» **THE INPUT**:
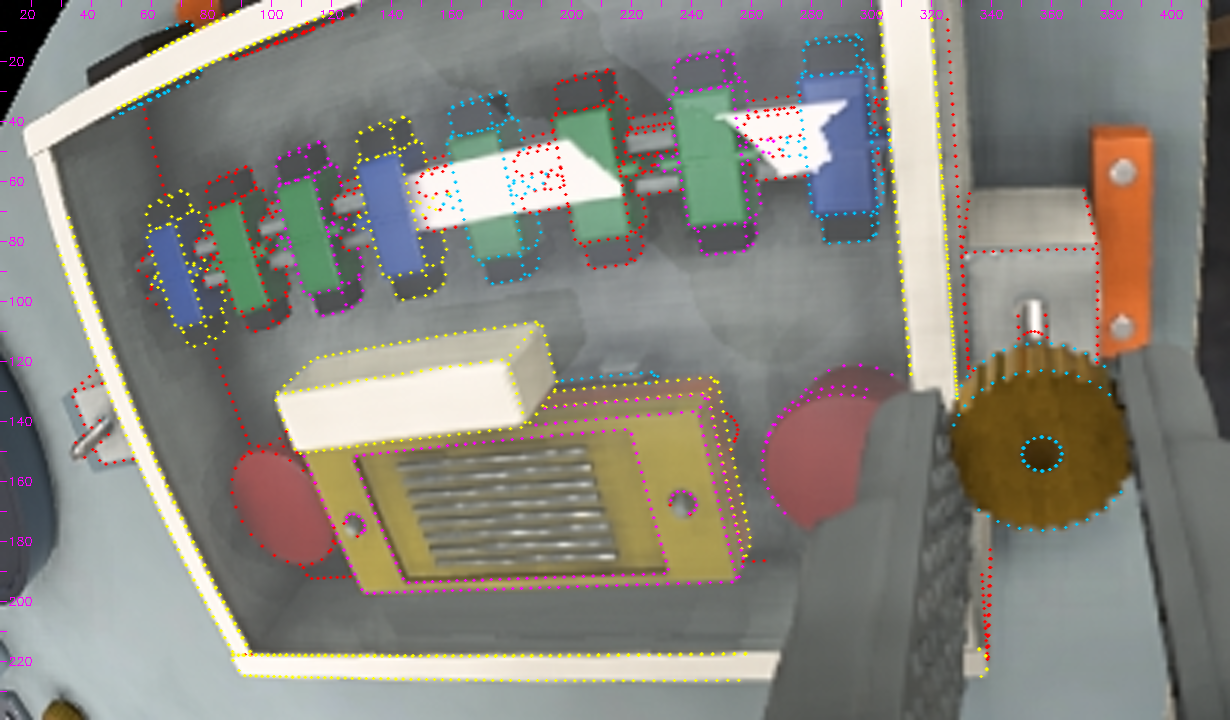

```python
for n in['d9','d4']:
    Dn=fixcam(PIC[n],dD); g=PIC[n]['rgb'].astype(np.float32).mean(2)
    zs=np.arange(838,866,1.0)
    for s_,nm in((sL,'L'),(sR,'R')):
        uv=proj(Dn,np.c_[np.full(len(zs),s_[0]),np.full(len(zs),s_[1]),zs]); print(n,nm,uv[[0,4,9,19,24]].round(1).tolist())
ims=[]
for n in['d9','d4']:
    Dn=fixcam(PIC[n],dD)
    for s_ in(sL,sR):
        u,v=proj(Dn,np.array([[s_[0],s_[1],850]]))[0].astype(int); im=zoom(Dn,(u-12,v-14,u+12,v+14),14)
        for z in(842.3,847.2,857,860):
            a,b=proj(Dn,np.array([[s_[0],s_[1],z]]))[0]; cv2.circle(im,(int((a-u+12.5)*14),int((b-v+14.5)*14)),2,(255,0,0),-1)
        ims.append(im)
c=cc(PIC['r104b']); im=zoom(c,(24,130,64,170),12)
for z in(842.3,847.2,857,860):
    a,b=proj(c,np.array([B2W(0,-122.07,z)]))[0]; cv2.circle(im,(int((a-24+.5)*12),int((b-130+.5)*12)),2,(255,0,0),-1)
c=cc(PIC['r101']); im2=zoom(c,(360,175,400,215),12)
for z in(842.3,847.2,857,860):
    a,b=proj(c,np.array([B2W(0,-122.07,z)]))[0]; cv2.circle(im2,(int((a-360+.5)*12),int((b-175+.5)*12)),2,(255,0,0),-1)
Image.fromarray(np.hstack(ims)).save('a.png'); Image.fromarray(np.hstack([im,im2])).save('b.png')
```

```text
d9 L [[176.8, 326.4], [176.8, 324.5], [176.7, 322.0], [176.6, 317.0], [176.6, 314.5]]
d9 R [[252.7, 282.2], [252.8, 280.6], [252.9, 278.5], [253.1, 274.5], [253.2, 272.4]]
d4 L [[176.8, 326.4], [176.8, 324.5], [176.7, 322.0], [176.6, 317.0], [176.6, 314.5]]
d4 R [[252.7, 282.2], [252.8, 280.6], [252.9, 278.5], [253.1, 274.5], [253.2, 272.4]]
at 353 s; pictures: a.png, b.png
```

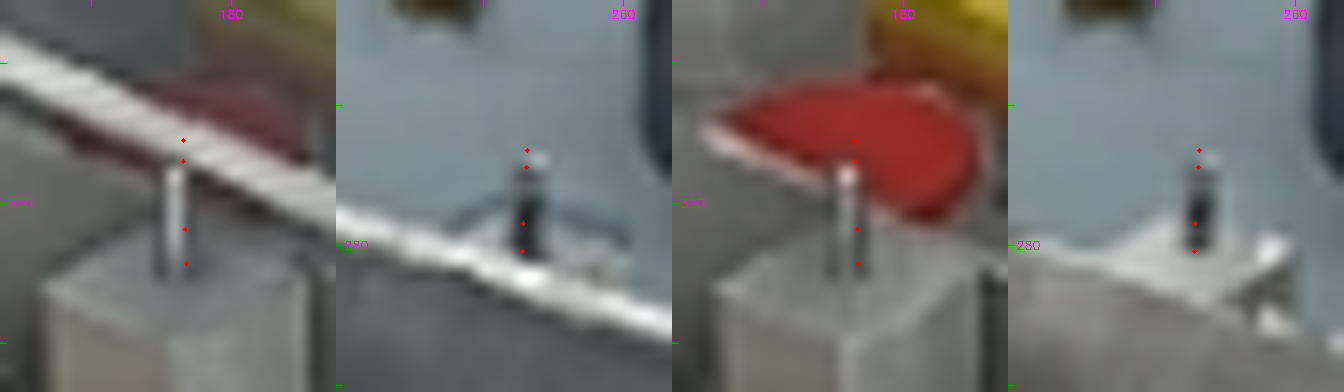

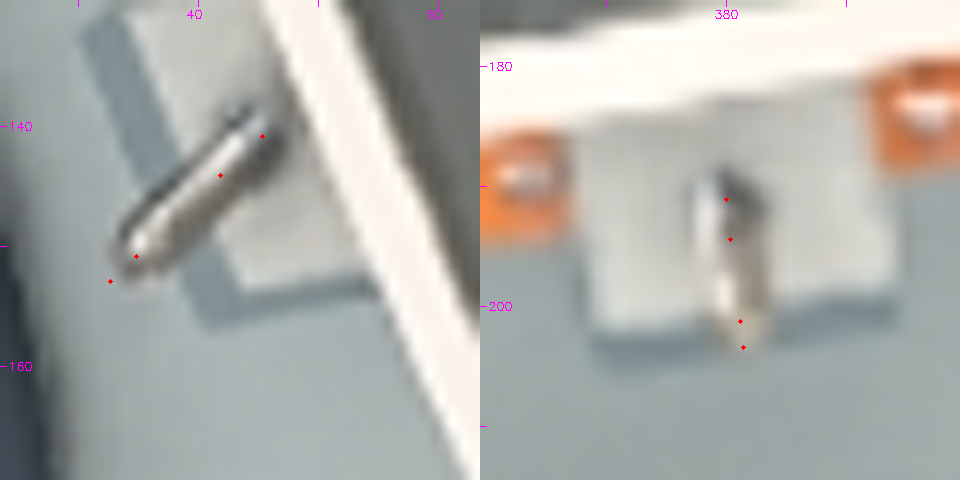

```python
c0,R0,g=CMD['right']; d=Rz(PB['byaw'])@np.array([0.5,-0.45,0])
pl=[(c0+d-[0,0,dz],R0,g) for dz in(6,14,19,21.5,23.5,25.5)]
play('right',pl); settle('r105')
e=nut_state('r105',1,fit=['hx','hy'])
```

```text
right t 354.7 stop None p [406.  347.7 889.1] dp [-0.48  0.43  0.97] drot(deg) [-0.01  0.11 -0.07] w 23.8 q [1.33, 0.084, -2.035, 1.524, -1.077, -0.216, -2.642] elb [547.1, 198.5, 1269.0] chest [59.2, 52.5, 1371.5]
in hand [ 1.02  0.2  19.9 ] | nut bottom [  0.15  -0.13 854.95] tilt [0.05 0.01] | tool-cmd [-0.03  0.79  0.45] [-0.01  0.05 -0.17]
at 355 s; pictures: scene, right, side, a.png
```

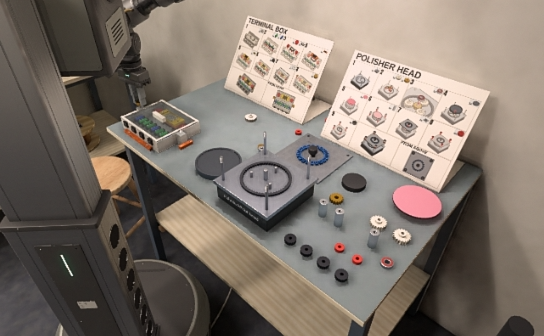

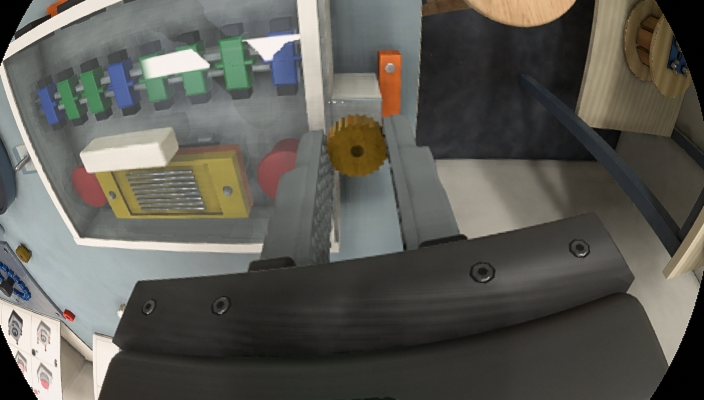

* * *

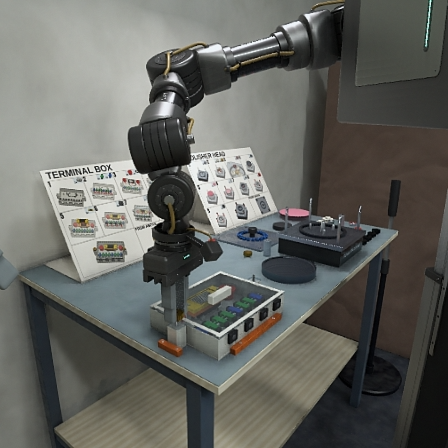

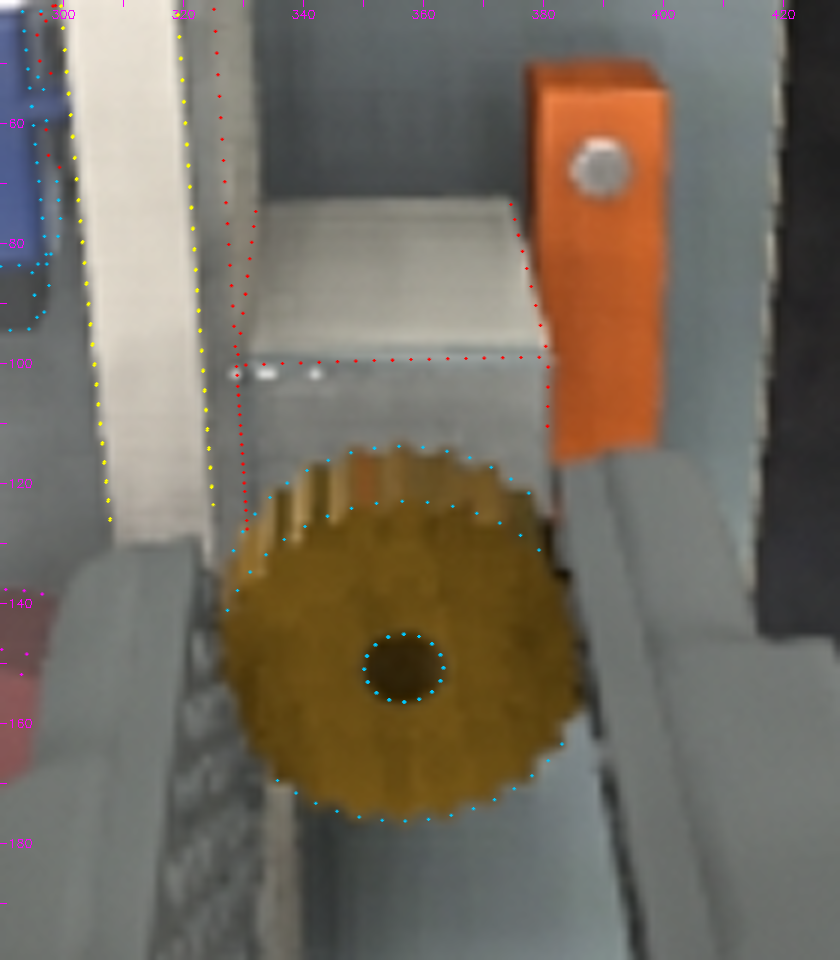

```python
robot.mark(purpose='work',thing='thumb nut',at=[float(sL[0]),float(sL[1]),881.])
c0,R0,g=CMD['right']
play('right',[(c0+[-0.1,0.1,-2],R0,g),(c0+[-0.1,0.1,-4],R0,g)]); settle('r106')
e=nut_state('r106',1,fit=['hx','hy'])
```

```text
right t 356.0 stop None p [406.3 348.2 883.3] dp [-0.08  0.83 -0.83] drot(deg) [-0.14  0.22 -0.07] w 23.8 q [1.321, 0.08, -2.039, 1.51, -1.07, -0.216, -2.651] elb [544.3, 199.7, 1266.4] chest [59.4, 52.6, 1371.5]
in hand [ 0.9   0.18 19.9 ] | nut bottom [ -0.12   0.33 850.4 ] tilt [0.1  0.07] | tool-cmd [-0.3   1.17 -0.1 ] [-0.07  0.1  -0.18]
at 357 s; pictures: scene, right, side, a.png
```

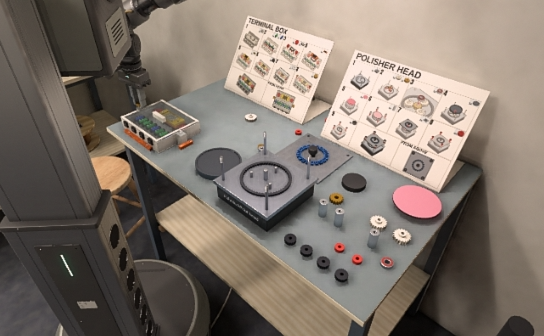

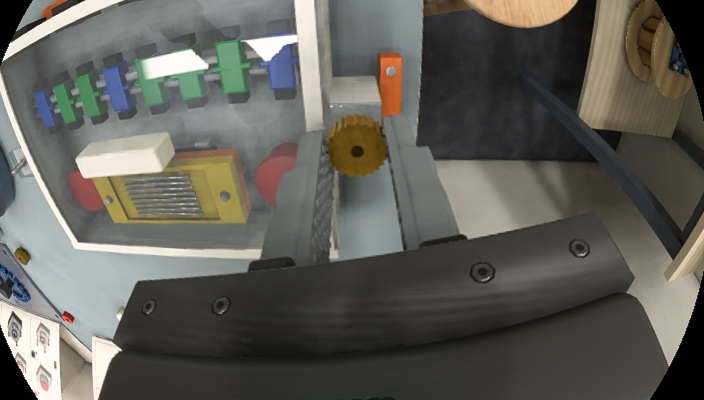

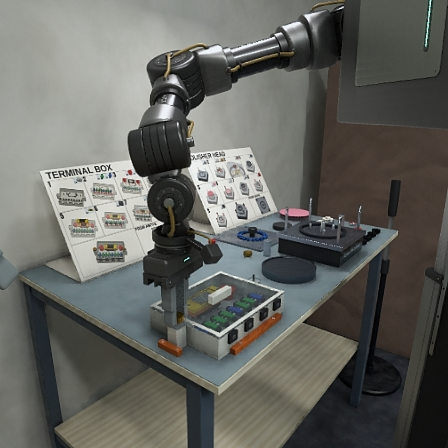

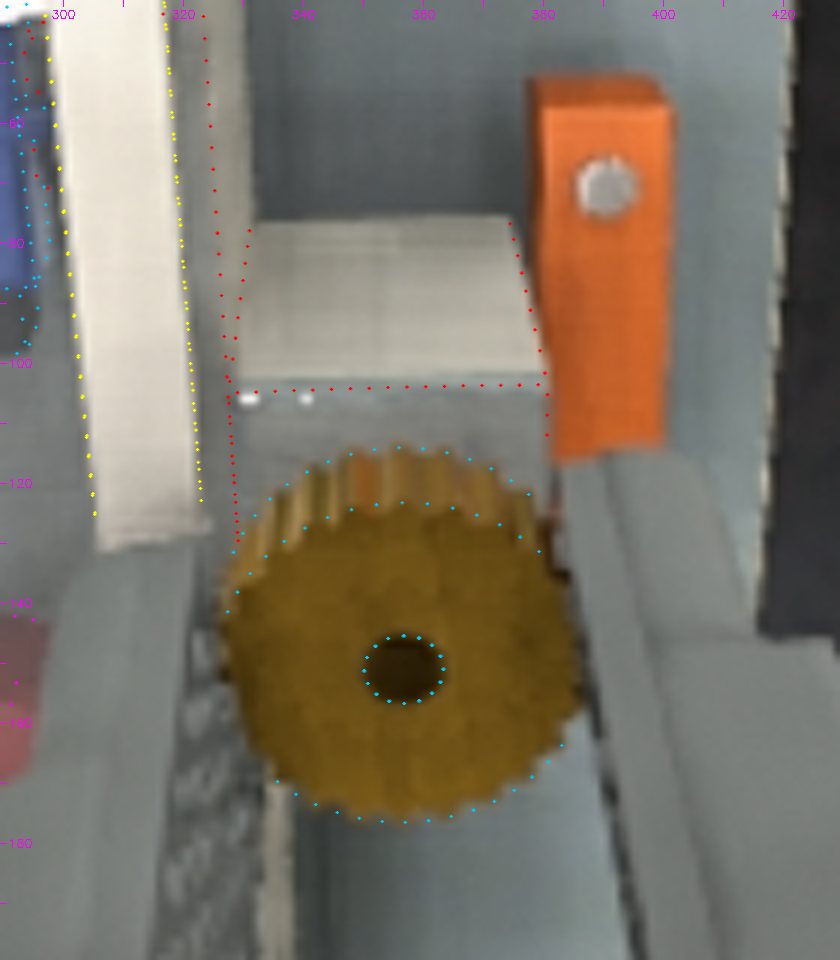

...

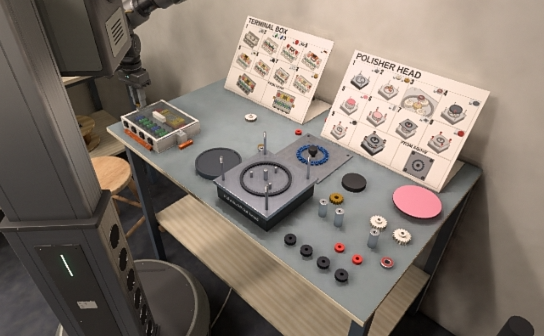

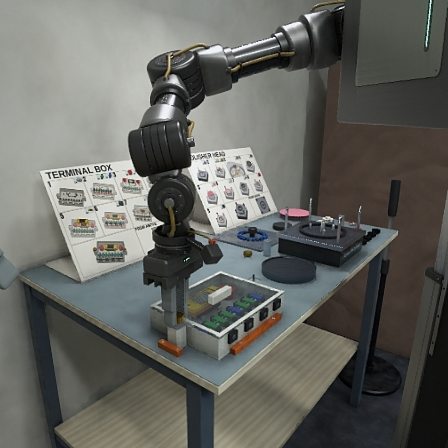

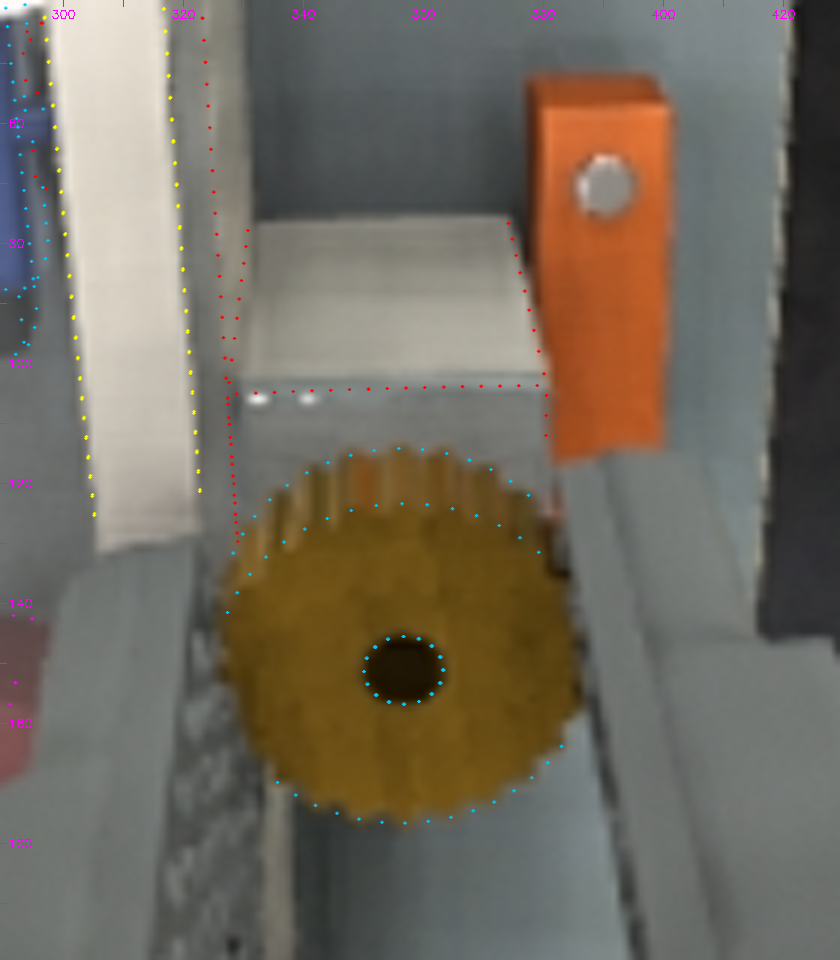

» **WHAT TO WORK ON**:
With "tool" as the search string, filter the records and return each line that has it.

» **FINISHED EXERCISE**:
in hand [ 1.02  0.2  19.9 ] | nut bottom [  0.15  -0.13 854.95] tilt [0.05 0.01] | tool-cmd [-0.03  0.79  0.45] [-0.01  0.05 -0.17]
in hand [ 0.9   0.18 19.9 ] | nut bottom [ -0.12   0.33 850.4 ] tilt [0.1  0.07] | tool-cmd [-0.3   1.17 -0.1 ] [-0.07  0.1  -0.18]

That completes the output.